La noción tradicional de ganar una guerra era suficientemente clara: derrotar a un enemigo en el campo de batalla y forzarlo a aceptar condiciones políticas. ¿Pero qué significa la victoria en la guerra contra el terror? ¿Una guerra como esta tendrá fin? Luchar contra las difusa y esparcida colección de células de Al Qaeda es muy diferente a luchar en un territorio demarcado contra un ejército insurgente como los Tigres de Tamil. (El gobierno de Sri Lanka ha hecho alarde de su victoria militar sobre los Tigres como un parteaguas significativo en la lucha global de la "guerra contra el terror", pero esto es simplemente para hacerse publicidad a sí mismos.)

El terrorismo va a continuar mientras que la vida humana en el planeta tierra continúe. El mito de que podemos hacer a nuestras sociedades "completamente seguras" llevará a que consideremos "la seguridad nacional" un ídolo; como vimos en la última publicación del blog, todos los ídolos demandan humanos inocentes como sacrificios propiciatorios. Nosotros, mientras tanto, podemos reducir el riesgo del terrorismo a tal nivel que no afecte significativamente el diario vivir de los ciudadanos, ni les ocupe su mente y provoque miedo.
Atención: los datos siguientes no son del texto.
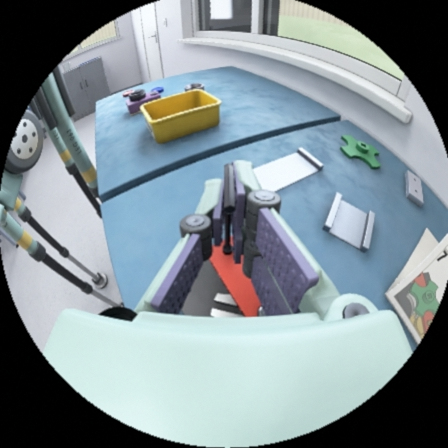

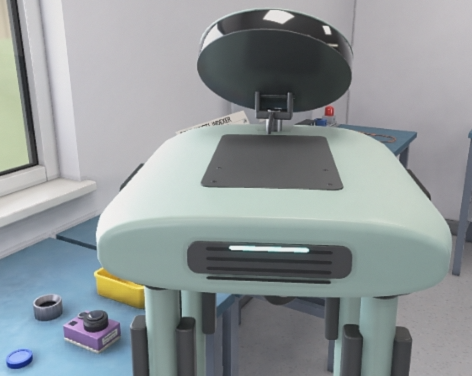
Esto implica mejor trabajo de inteligencia y ganar la confianza de las poblaciones locales al responder a sus quejas en vez de hacerlas más grandes. Buscar el objetivo de eliminar el terrorismo al asediar y hasta matar vidas inocentes para reducir el riesgo a corto plazo de los líderes nacionales sólo resultará en más terrorismo.

La victoria vendrá no cuando Washington y sus aliados maten y capturen a todos los terroristas y sus potenciales, sino cuando la ideología que los terroristas sostienen sea desacreditada, cuando sus tácticas fallen o cuando encuentren otros caminos para alcanzar los objetivos que persiguen. En ese punto, esperemos, aún los terroristas se darán cuenta que la violencia es inútil.

Cada año mucha más gente muere a resultado de accidentes en carretera, enfermedades fácilmente prevenibles y por severos cambios climáticos debido al calentamiento global, que a causa del terrorismo. ¿Entonces por qué estas cosas no han merecido el masivo financiamiento que se vierte para armas de alta tecnología y "seguridad nacional"?